Du plus loin que je me souvienne, les arts ont toujours tenu une place importante dans ma vie. Déjà, toute petite, j’avais 1001 projets de création pour lesquels je remportais souvent une reconnaissance. Autour de moi, deux de mes grands-parents réalisaient une multitude d’objets au cœur de leur foyer familial. Ma grand-mère Petitclerc-Trudel créait des tapis tressés et des courtepointes qui s’avéraient être de véritables tableaux. Elle utilisait les vieux vêtements des enfants et, à l’avant-garde de la récupération, elle les découpait dans différentes formes géométriques et les assemblait pour en faire de véritables mosaïques aux couleurs variées. Mon grand-père Picard, qui était bucheron, a fabriqué avec le bois qu’il a buché, des planches à pain en bouleau avec leur couteau monté à partir d’une scie à bois. Et tout ceci, à notre insu, pour les offrir en cadeau à Noël. Ces objets uniques, réalisés par des artisans qui ne vivaient pourtant pas de leur art, ont toujours suscité mon admiration et continuent à vivre autour de moi. Ils sont le fil conducteur de mon histoire, ils font partie de mon identité québécoise et ils sont l’expression de multiples savoir-faire. Bref, ils ont éveillé ma sensibilité et mon intérêt particulier pour les métiers d’art et les savoir-faire traditionnels. Devenue adulte, j’ai toujours une multitude de projets de création en tête et j’explore autant le tissage que le tricot, la peinture, la céramique ainsi que la restauration de meubles anciens.

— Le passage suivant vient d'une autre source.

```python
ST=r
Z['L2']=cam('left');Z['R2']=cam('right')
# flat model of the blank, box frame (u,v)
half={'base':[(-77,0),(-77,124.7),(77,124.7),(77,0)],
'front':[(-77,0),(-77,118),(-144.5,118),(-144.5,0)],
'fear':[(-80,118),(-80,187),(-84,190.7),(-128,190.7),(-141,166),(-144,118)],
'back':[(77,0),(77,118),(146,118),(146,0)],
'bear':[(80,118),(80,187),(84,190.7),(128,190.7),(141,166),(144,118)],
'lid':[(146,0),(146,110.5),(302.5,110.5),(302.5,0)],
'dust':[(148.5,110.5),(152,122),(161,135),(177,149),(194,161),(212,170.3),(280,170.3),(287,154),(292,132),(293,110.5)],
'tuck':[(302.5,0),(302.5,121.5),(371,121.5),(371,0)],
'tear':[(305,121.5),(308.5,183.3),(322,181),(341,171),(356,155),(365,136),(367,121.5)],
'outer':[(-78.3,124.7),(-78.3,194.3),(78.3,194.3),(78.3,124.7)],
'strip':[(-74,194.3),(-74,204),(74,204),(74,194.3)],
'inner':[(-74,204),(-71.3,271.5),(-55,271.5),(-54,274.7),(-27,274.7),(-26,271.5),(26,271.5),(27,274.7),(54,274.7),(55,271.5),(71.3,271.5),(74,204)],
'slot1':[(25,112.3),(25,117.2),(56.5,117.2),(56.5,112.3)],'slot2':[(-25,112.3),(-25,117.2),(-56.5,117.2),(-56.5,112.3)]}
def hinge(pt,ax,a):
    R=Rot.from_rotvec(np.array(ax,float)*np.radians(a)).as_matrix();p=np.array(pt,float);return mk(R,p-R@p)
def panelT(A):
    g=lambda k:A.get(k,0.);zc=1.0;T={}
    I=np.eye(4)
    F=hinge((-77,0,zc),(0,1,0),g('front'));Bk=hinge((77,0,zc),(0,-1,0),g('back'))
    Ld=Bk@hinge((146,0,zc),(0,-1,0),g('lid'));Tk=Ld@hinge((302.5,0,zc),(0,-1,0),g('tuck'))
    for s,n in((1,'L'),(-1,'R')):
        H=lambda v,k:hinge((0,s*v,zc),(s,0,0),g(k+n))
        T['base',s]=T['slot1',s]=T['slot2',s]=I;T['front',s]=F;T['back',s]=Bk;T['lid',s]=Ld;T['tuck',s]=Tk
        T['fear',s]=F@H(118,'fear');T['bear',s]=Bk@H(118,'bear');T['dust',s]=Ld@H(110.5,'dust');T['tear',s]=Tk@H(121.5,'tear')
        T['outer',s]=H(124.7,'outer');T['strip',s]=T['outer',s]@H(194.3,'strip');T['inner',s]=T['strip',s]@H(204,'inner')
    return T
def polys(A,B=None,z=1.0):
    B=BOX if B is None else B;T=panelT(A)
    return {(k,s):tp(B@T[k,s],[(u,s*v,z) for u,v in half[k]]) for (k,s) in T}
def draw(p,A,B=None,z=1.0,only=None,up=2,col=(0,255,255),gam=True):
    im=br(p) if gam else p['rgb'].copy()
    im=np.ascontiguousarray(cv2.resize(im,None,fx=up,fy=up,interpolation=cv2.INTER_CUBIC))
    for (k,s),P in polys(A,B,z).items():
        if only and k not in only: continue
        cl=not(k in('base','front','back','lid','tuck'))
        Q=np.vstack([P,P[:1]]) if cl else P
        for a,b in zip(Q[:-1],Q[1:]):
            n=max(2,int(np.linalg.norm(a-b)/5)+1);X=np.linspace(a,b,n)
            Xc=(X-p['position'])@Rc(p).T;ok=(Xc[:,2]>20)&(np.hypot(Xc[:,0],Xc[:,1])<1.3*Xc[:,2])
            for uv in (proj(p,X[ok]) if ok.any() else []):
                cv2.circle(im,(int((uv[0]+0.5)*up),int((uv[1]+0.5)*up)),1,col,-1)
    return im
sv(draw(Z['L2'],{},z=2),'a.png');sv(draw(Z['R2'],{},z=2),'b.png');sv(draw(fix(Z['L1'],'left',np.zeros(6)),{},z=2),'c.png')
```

Aujourd’hui, après plus de dix ans comme responsable du Centre d’art de La Sarre, les métiers d’art et la passion qu’ils m’inspirent demeurent intacts. Utilitaires, décoratifs ou artistiques, les objets faits main méritent d’avoir leurs lettres de noblesse et c’est dans cet esprit que j’ai entamé, il y a quelques années, la réorientation du centre d’art afin d’en faire un lieu de diffusion spécialisé. Les objets issus d’un savoir-faire en métiers d’art illustrent un travail de la matière et une expression propre à chacun des créateurs qui se cachent derrière ceux-ci. À travers mon implication et ma passion ainsi que la programmation du centre d’art, je tente à la fois de démystifier et surtout de faire rayonner la polyvalence et la multiplicité des pratiques en métiers d’art par la sensibilisation dans ma communauté à l’aide de projets structurants.

Notre belle région fait face à deux grands enjeux en ce qui a trait à la diffusion des métiers d’art professionnels. D’abord, la difficulté de s’assurer de la diversité de ce qui se fait au Québec afin de faire découvrir à notre communauté la multiplicité des pratiques et ensuite, les coûts afférents au transport des œuvres et des artistes. Comme dans tous les domaines de création artistique, le contact des publics avec les artistes permet un échange direct quant à leur démarche et facilite l’éveil aux différentes pratiques. Malgré les contraintes d’accès et de coûts de transport, il m’apparaît essentiel d’encourager les idées créatrices et artistiques des artistes et de permettre une visibilité accrue de leur travail par la mise en valeur de leur travail de différentes manières.

Les métiers d’art, qu’est-ce que c’est?

L’identité des métiers d’art et du travail des artistes, artisanes et artisans n’est pas facile à définir. On distingue plus de cent métiers dans le domaine professionnel des métiers d’art, incluant ceux de l’architecture et du patrimoine. Entre le concept d’artisanat traditionnel, le design, la création artistique, l’industrie, les pratiques hybrides et la multitude d’objets offerts au public, les professionnelles et professionnels des métiers d’art doivent eux-mêmes se situer, individuellement ou collectivement, afin de garder leur place vivante et de l’accroître dans le domaine des arts et sur les marchés nationaux et internationaux. Aujourd’hui, le terme artisan est encore couramment utilisé pour désigner la personne qui conçoit et fabrique des pièces de série destinées à une fonction utilitaire ou décorative. Il fait également référence à un savoir-faire de la transformation de matière et à la transmission de celui-ci. Le terme artiste tend à s’appliquer aux créateurs de pièces uniques aussi nommées œuvres d’expression et de petites séries. Pour l’artiste qui a une pratique en métiers d’art, l’imaginaire de l’objet prend différents visages. Ces objets innovants mettent de l’avant l’idée de la forme ou de l’image qui constitue alors la véritable fonction de ceux-ci. Finalement, lorsqu’il aborde les métiers d’art, Bruno Andrus, docteur en histoire de l’art québécois et souffleur de verre, parle davantage de transformation de la matière dans une perspective qui propose quatre axes de développement au fil des décennies, soit l’approche artisanale, l’approche industrielle, l’approche environnementale et l’approche artistique.